プラトンはこの醜い現実の世界を、神々がつくった理想世界(イデア界)が地上に投影された不完全な影と見なします。
かつてイデア界に住んでいた人間の魂は、いまは地上に縛り付けられている。しかし人間は理性を働かせてイデアを直観し、何か真理かを見極めることができる。この理性に従って生きる人間こそソクラテスのような哲学者(哲人)であり、感情に支配されて生きる民衆は、哲人の指導を受けるべきだ、とプラトンは考えました。
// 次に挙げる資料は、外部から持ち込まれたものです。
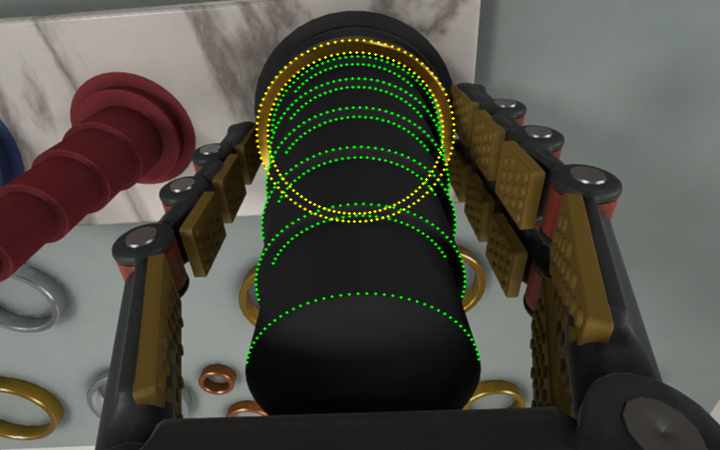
理性は人間のアタマに宿り、カラダは感情のままに動く。アタマがカラダを統御するから人間なのであって、カラダがすべてを支配するのでは動物と同じです。同様に、哲人が民衆を統御するのが理想国家であって、民衆が統御する国家は迷走する。これがアテネ民主政である、と説いたわけです。「哲学者たちが国々において王となって統治するのでないかぎり」とぼくは言った、「あるいは、現在王と呼ばれ、権力者と呼ばれている人たちが、真実にかつじゅうぶんに哲学するのでないかぎり、すなわち政治的権力と哲学的精神とが一体化され(中略)ないかぎり、(中略)国々にとって不幸のやむときはないし、また人類にとっても同様だとぼくは思う。」 (プラトン『国家』)
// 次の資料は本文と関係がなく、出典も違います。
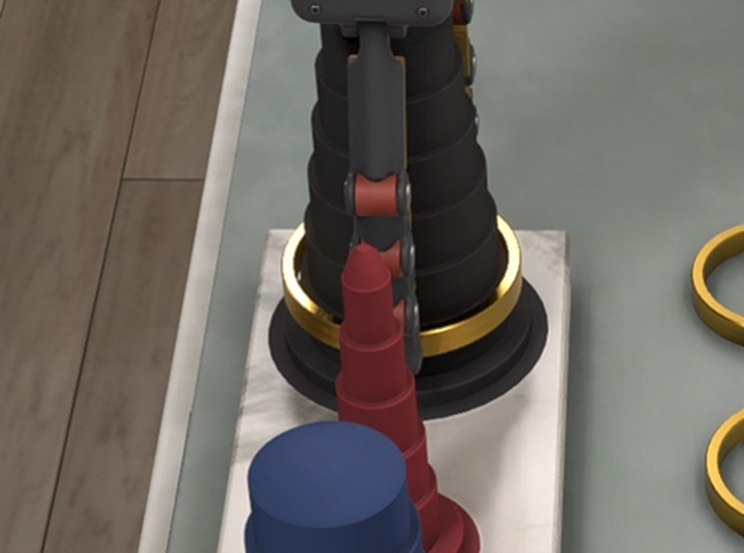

その通りです。プラトンは、ソクラテス裁判という苦い経験から民主政治に絶望し、哲人王による独裁を夢見たわけです。彼はこの「哲人国家」を実現すべく、シチリア島の有カポリスだったシラクサに招かれ、若き僣主ディオニュシオス2世を理想の君主にしようと期待します。しかしディオニュシオスは凡庸な人物で、自分の権威を高めるためにギリシアの学者を宮廷に置きたかっただけでした。プラトンは失望してシラクサを去ります。「哲人政治」は実現しなかったのです。
プラトン最後の著作『法律』では、ペルシア君主政の衰退とアテネ民主政の崩壊を比較し、専制と自由の両極を避け、君主政と民主政の混合政体を求める立場に変わっていきます。
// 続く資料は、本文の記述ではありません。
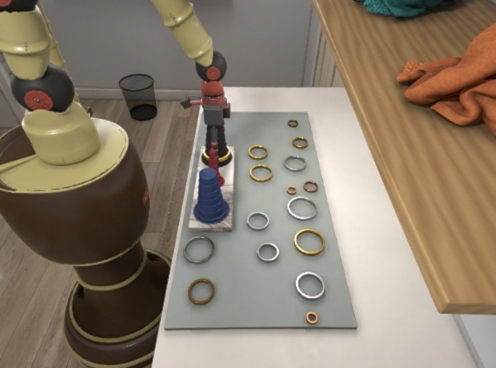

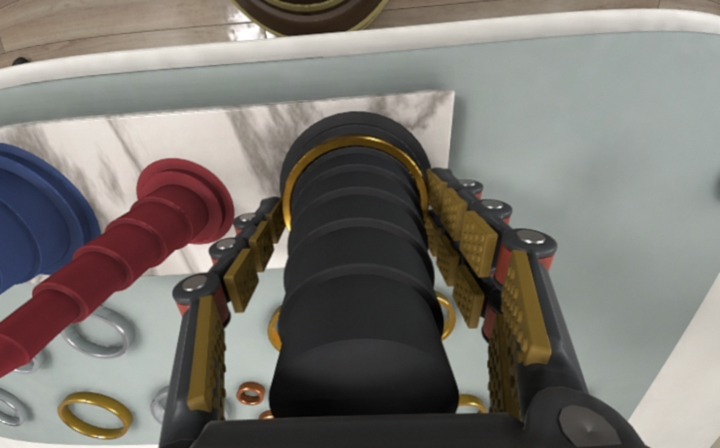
理想を求め続けて挫折したプラトンに対し、現実主義者だった弟子アリストテレスは、世界のさまざまな国家体制を比較分類して『政治学』にまとめました。一人の支配・少数の支配・多数の支配という3分類に加え、公益のための支配・私益のための支配という2分類を設定し、以下の6種類の国家体制に分類したのです。
プラトンのもとを離れたアリストテレスは、新興の大国マケドニアの王フィリッポス2世に招かれ、13歳の王子アレクサンドロスの家庭教師として雇われました。やがて父王の暗殺により20歳で即位したアレクサンドロスがペルシア帝国を征服してギリシアとオリエントを統一します。遠征に費やされた彼の人生は32年で終わってしまいましたが、彼がもっと長く生きていたら、理想国家が実現したでしょうか?
プラトンが最晩年に理想とした混合政体をある程度、実現したのがローマでした。王のごとき執政官、貴族会議の元老院、民主政治を実現する平民会がそれぞれを牽制しつつ権力を分散--でもこれって、独裁を認めるって話になりませんか。ローマ共和国の統治形態は、のちに三権分立と呼ばれるものに近かったのです。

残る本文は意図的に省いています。